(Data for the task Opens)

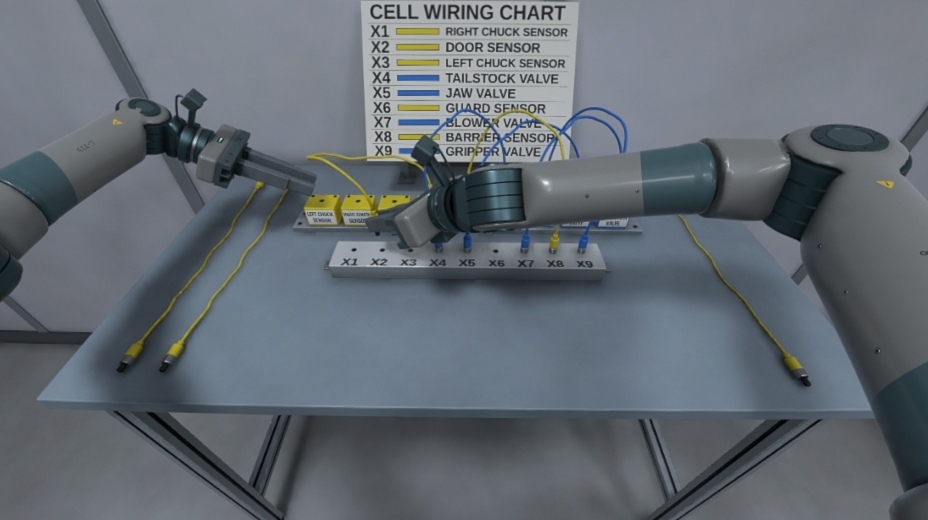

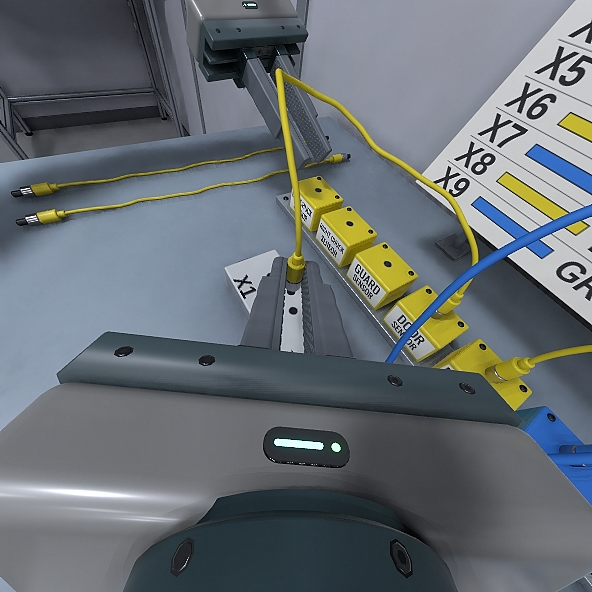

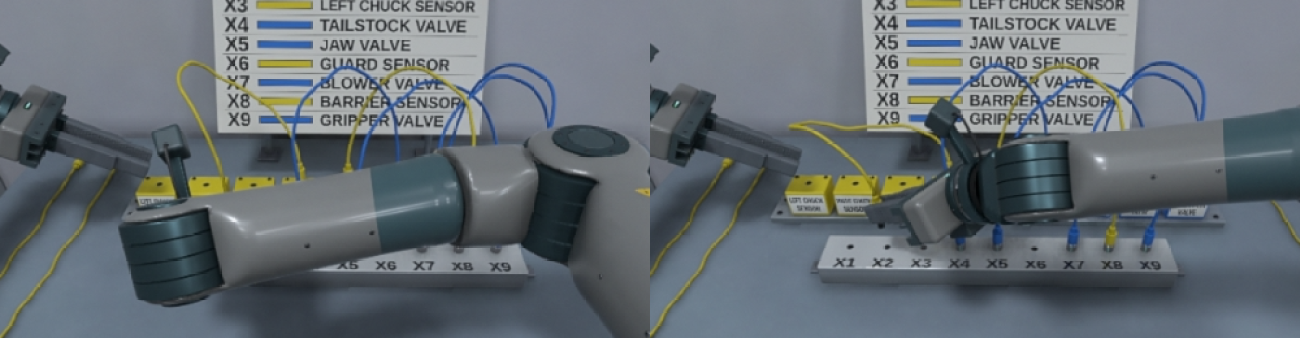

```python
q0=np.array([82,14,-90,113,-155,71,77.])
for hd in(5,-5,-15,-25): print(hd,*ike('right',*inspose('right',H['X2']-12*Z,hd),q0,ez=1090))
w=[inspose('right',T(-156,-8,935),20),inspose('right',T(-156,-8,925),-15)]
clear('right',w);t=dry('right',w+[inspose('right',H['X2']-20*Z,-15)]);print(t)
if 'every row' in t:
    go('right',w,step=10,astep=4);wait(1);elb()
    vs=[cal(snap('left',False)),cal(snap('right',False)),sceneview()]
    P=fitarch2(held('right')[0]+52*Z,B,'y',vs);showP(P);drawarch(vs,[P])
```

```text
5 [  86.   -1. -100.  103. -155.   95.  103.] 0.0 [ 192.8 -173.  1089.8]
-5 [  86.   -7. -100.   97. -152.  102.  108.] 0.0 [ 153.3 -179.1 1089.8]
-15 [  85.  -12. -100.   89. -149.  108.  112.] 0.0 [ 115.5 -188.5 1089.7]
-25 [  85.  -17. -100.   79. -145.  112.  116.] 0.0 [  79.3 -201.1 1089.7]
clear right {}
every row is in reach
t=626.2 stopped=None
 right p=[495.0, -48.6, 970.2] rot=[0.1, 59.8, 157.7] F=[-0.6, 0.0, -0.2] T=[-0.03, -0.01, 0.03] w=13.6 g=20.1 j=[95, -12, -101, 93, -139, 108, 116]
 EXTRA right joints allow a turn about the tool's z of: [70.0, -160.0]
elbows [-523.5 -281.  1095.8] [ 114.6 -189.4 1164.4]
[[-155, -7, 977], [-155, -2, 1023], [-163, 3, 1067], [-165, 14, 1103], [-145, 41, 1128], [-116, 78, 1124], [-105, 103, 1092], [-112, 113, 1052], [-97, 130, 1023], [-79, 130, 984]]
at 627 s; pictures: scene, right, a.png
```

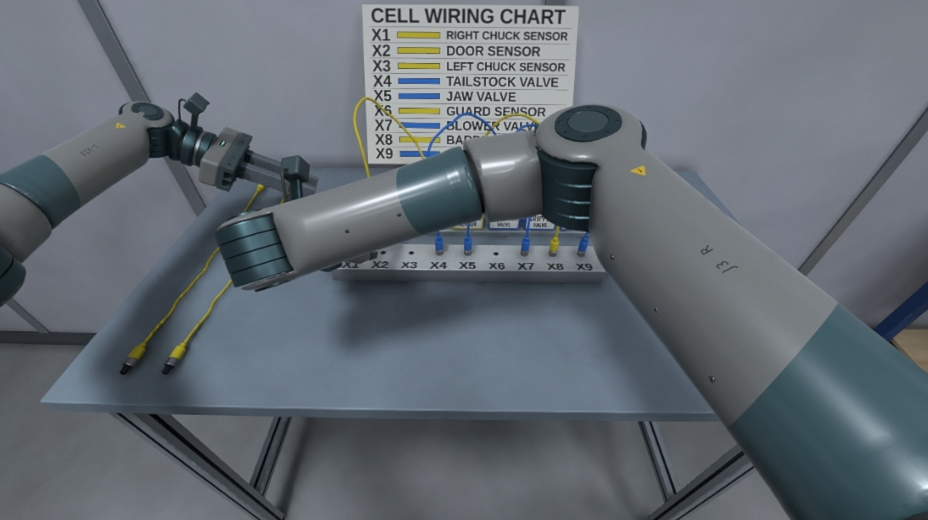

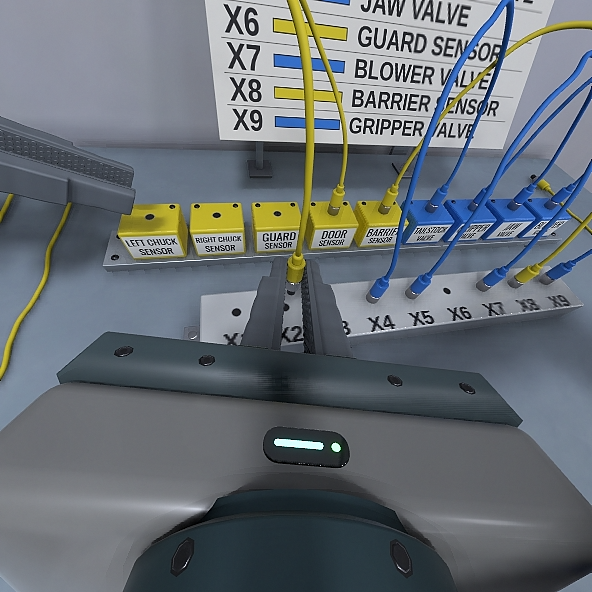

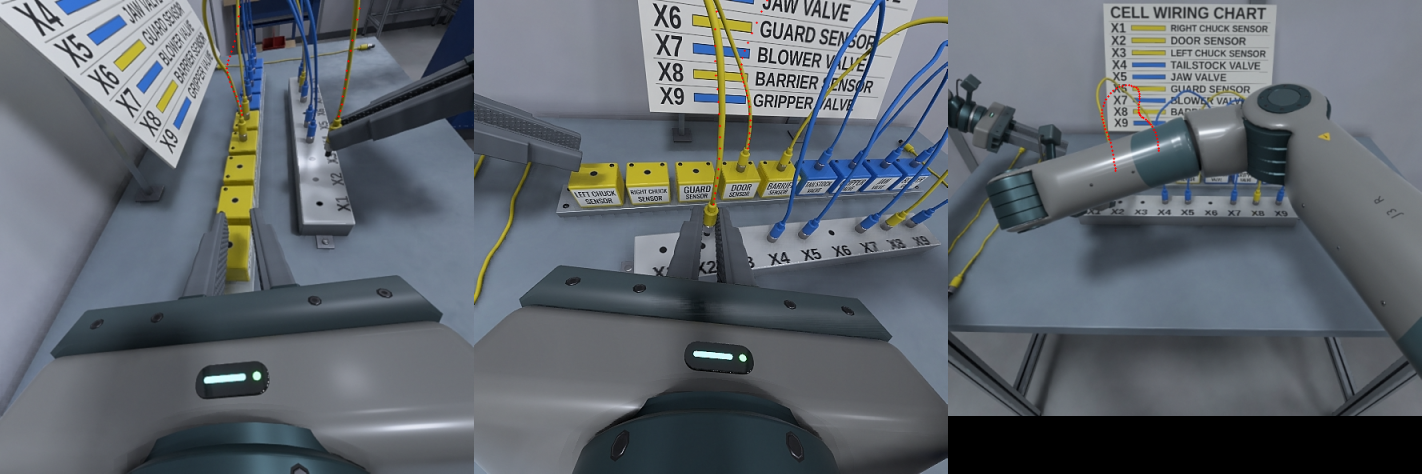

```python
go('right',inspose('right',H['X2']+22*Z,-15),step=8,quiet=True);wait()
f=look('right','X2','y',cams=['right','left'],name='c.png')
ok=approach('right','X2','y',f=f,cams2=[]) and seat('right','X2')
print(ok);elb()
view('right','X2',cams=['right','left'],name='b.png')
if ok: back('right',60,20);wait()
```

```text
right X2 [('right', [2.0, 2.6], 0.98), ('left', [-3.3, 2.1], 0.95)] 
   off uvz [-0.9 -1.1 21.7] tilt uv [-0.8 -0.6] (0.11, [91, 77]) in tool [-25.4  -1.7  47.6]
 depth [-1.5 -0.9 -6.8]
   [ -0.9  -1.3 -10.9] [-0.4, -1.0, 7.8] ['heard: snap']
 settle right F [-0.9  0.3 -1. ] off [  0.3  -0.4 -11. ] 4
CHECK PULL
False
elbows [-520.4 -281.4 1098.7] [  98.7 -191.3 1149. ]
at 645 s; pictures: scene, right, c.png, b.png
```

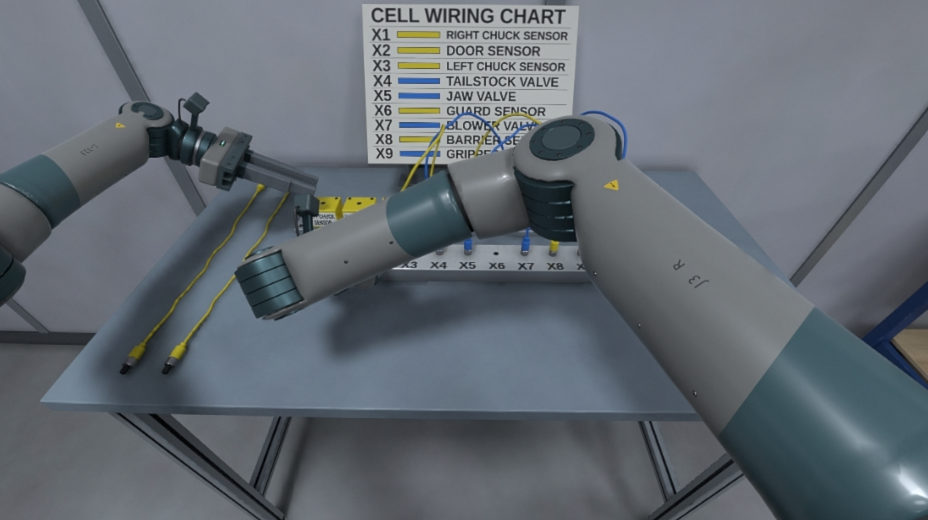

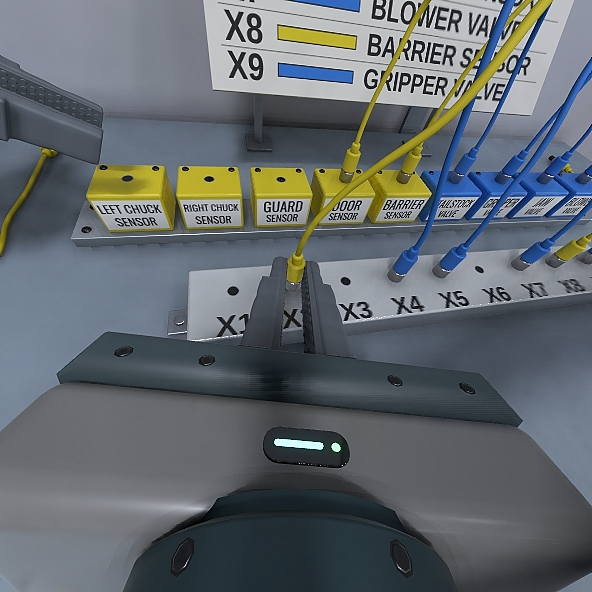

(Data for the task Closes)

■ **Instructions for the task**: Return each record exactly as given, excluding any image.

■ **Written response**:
```python
q0=np.array([82,14,-90,113,-155,71,77.])
for hd in(5,-5,-15,-25): print(hd,*ike('right',*inspose('right',H['X2']-12*Z,hd),q0,ez=1090))
w=[inspose('right',T(-156,-8,935),20),inspose('right',T(-156,-8,925),-15)]
clear('right',w);t=dry('right',w+[inspose('right',H['X2']-20*Z,-15)]);print(t)
if 'every row' in t:
    go('right',w,step=10,astep=4);wait(1);elb()
    vs=[cal(snap('left',False)),cal(snap('right',False)),sceneview()]
    P=fitarch2(held('right')[0]+52*Z,B,'y',vs);showP(P);drawarch(vs,[P])
```

```text
5 [  86.   -1. -100.  103. -155.   95.  103.] 0.0 [ 192.8 -173.  1089.8]
-5 [  86.   -7. -100.   97. -152.  102.  108.] 0.0 [ 153.3 -179.1 1089.8]
-15 [  85.  -12. -100.   89. -149.  108.  112.] 0.0 [ 115.5 -188.5 1089.7]
-25 [  85.  -17. -100.   79. -145.  112.  116.] 0.0 [  79.3 -201.1 1089.7]
clear right {}
every row is in reach
t=626.2 stopped=None
 right p=[495.0, -48.6, 970.2] rot=[0.1, 59.8, 157.7] F=[-0.6, 0.0, -0.2] T=[-0.03, -0.01, 0.03] w=13.6 g=20.1 j=[95, -12, -101, 93, -139, 108, 116]
 EXTRA right joints allow a turn about the tool's z of: [70.0, -160.0]
elbows [-523.5 -281.  1095.8] [ 114.6 -189.4 1164.4]
[[-155, -7, 977], [-155, -2, 1023], [-163, 3, 1067], [-165, 14, 1103], [-145, 41, 1128], [-116, 78, 1124], [-105, 103, 1092], [-112, 113, 1052], [-97, 130, 1023], [-79, 130, 984]]
at 627 s; pictures: scene, right, a.png
```




```python
go('right',inspose('right',H['X2']+22*Z,-15),step=8,quiet=True);wait()
f=look('right','X2','y',cams=['right','left'],name='c.png')
ok=approach('right','X2','y',f=f,cams2=[]) and seat('right','X2')
print(ok);elb()
view('right','X2',cams=['right','left'],name='b.png')
if ok: back('right',60,20);wait()
```

```text
right X2 [('right', [2.0, 2.6], 0.98), ('left', [-3.3, 2.1], 0.95)] 
   off uvz [-0.9 -1.1 21.7] tilt uv [-0.8 -0.6] (0.11, [91, 77]) in tool [-25.4  -1.7  47.6]
 depth [-1.5 -0.9 -6.8]
   [ -0.9  -1.3 -10.9] [-0.4, -1.0, 7.8] ['heard: snap']
 settle right F [-0.9  0.3 -1. ] off [  0.3  -0.4 -11. ] 4
CHECK PULL
False
elbows [-520.4 -281.4 1098.7] [  98.7 -191.3 1149. ]
at 645 s; pictures: scene, right, c.png, b.png
```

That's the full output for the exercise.